El PELIGRO surge cuando el vehículo atraviesa una superficie de agua y supera el grosor en que los neumáticos aseguran la adherencia, de forma que el vehículo, si pasa por ese lugar a una cierta velocidad, pierde el contacto con el suelo y patina. El conductor no es capaz de controlar la dirección del vehículo, de forma que se produce normalmente un accidente, que en muchas ocasiones es grave. 
 
Este fenómeno provoca la falta de control del vehículo debido a la escasa o nula adherencia de los neumáticos a la superficie de rodamiento. Si se toman ciertas precauciones puede evitarse dicha situación o bien disminuir las consecuencias en caso de que la misma se produzca. 

Las probabilidades de aquaplaning aumentan con la velocidad y se reducen con la presión. Si la presión de los neumáticos es muy elevada, incluso por encima de los valores normalmente aconsejados, la superficie de contacto del neumático con el suelo disminuye. En consecuencia, la capacidad del neumático de "atrapar" agua en la superficie de contacto se reduce, ya que es más capaz de expulsarlo por las ranuras. 

Debe tenerse en cuenta que aún cuando las llantas se encuentren en perfecto estado, si la cantidad de agua acumulada excede la profundidad de los surcos de los neumáticos, se corre el riego de que aparezca el efecto de hidroplaneo.  
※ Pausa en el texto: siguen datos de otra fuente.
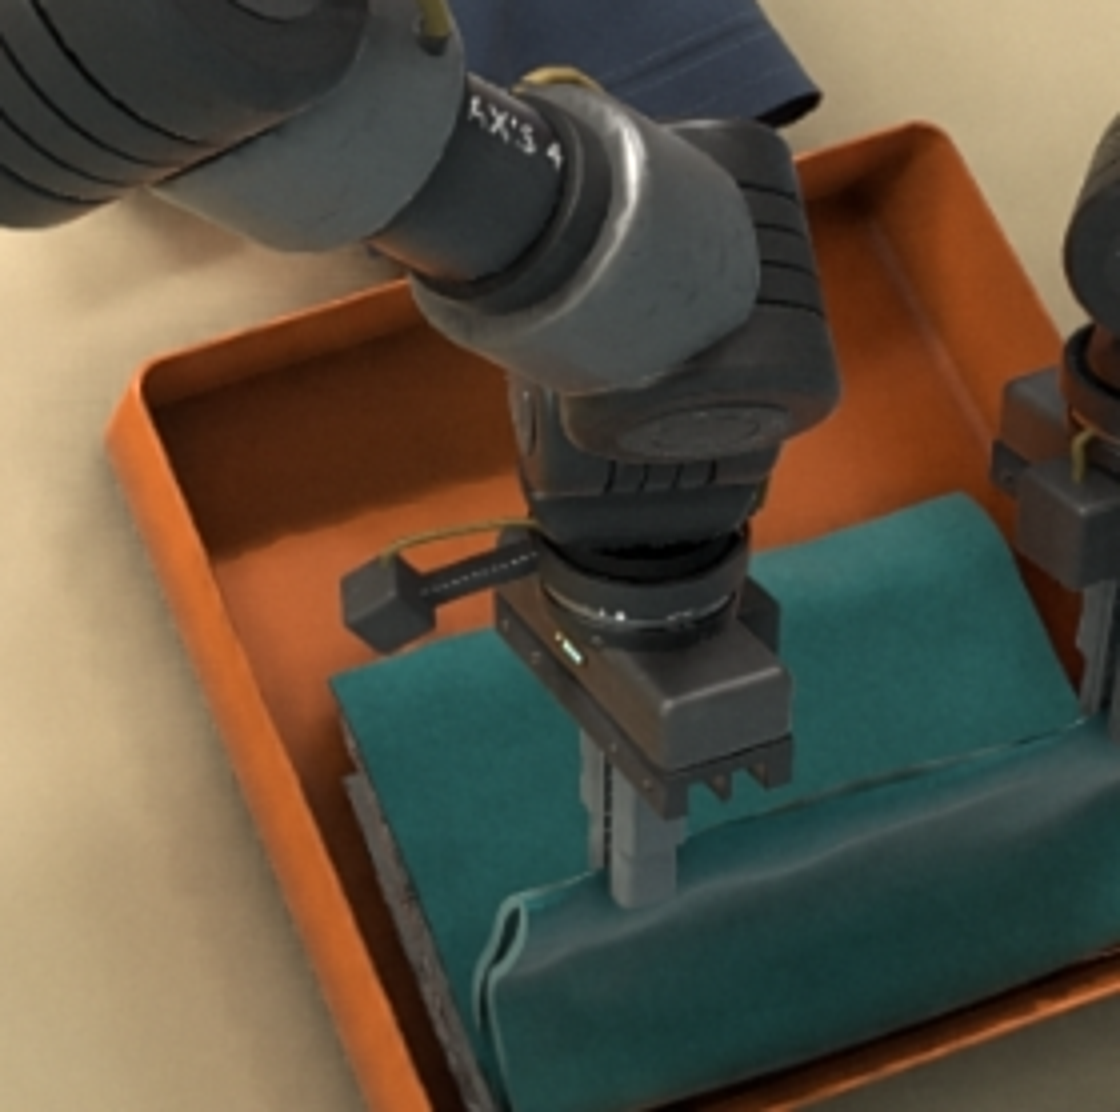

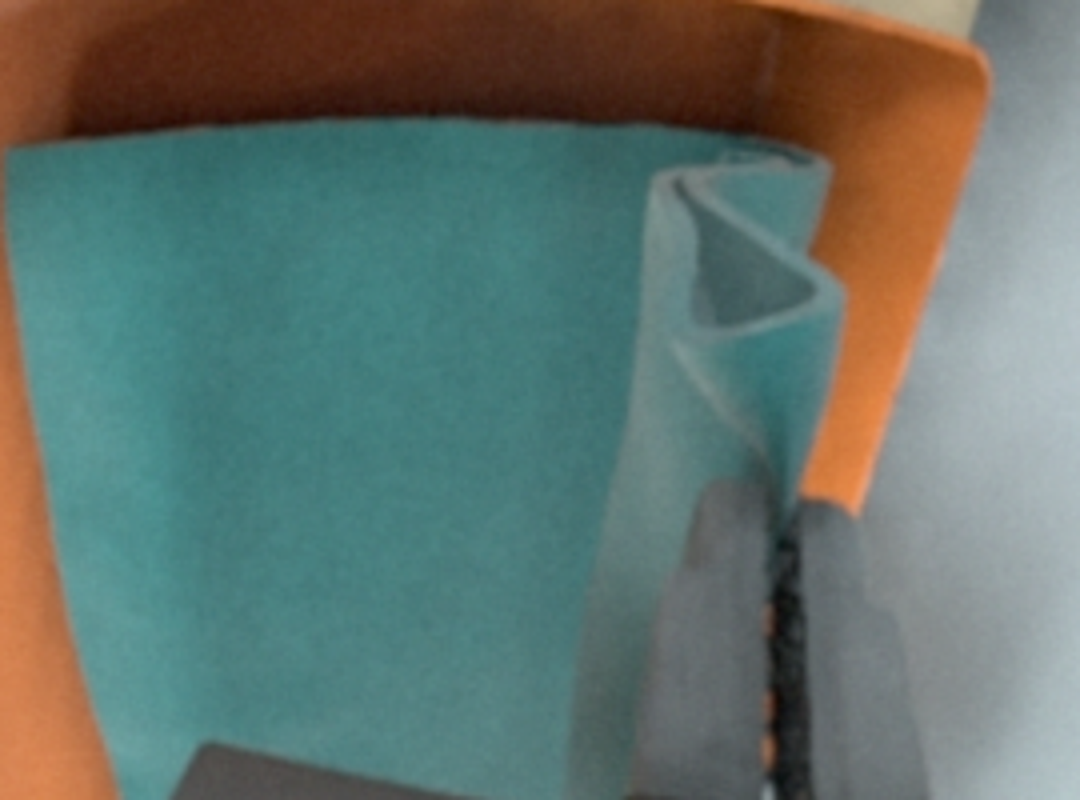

Para evitar este efecto es importante considerar lo siguiente: 
- Los neumáticos deben tener una adecuada presión de inflado, con surcos o dibujos de una correcta profundidad. 
- Cuando por efecto de la lluvia el pavimento comience a estar mojado se debe disminuir inmediatamente la velocidad. 
- Es recomendable circular por las huellas del vehículo que transita adelante. 
- Es importante estar alerta ante cualquier señal que indique que el vehículo ha comenzado a estar bajo el efecto de hidroplaneo, tales como la falta del sonido de chapaleo al transitar o síntomas que denoten que el vehículo no tiene suficiente agarre o buen frenado.  

En caso de que el vehículo comience a hidroplanear se recomienda: 
- Disminuir la velocidad inmediatamente. 
- La desaceleración debe hacerse en forma suave, es decir levantando el pie del acelerador hasta conseguir la suficiente adherencia de los neumáticos. 
- No se deben efectuar en ningún momento maniobras bruscas. 
- Debe evitarse en todo momento pisar el pedal de los frenos ya que ello, con seguridad, producirá el patinaje del vehículo y por consiguiente la falta de dominio del mismo.